Lasting nearly half an hour, the Double Concerto is a serious, passionate work in four movements. Its opening movement is fraught with a grim, heartfelt pathos strongly reminiscent of Ernest Bloch. The second movement is a lively, exciting scherzo with no shortage of lyrical moments. The third movement is a mysterious nocturne that returns to the somber cast of the opening. The finale is a perpetual-motion affair that calls Shostakovich to mind; despite its continuous vigor, it ends the work on a subdued note. The solo performances, featuring violinist Charles Wetherbee (who excelled in the aforementioned Violin Concerto) and violist Roberto Díaz, are truly masterly, while the orchestra, under the direction of its founder, Michael Stern, provides the solid, confident support one might expect of a far more seasoned ensemble. The IRIS Orchestra, formed in 2000 as the resident orchestra of the Germantown Performing Arts Center in Tennessee, is extraordinarily fine, and Stern appears to be a committed advocate of Leshnoff’s music.
Leshnoff’s Symphony No. 1 was commissioned by Stern, and is subtitled, “Forgotten Chants and Refrains.” It was completed in 2004—earlier than the Double Concerto—but is more obviously a work of the turn of the 21st century, in its emphasis on sonority and gesture reminiscent of the music of Joseph Schwantner, as well as in its passages of rhythmic stasis. The work comprises five movements, played without pause, and is supposedly a “Brotherhood of Man” sort of statement. Lately I find myself on a campaign against references to extra-musical content and meaning that are not borne out by the music itself. I have no particular criticisms of Leshnoff’s Symphony, which I enjoyed greatly; I just think that its pretense of “[speaking] to all humanity in an uplifting way” is irrelevant. The Symphony opens with a slow introduction that produces a great sense of anticipation, which is released in the energetic movement that follows. The third movement—the centerpiece—is the longest, and after an eerie opening, becomes more hymn-like, with quotations from earlier religious music, including Gregorian chant (presumably for purposes of spiritual uplift), before returning to its initial mysterious character. The fourth movement also includes quotations and, like the second, provides rapid activity through swirling gestures. The finale, “Resolution,” is solemn and chant-like, bringing the work—like the Double Concerto—to a subdued conclusion. Despite my carping about extra-musical meaning, this is a satisfying work with potentially broad appeal, demonstrating that there is still plenty meaningful to say within the symphonic genre.
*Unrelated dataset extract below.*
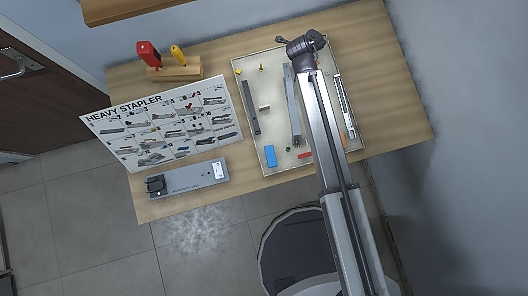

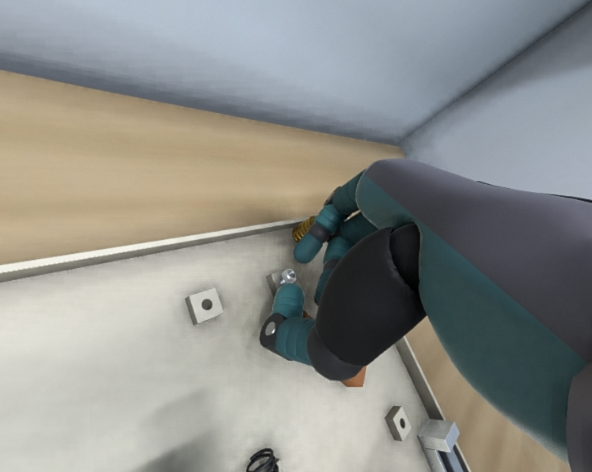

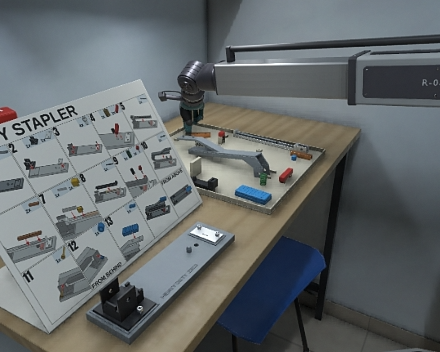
Rush is a relatively short, very animated work dating from 2008 that partakes of the post-minimalist manner of John Adams and Michael Torke. It is quite successful in generating the kind of excited exuberance for which such pieces seem to strive, although Rush offers quieter moments as well.
As indicated earlier, the performances presented here are superb, and the music provides just less than an hour of fully enjoyable listening.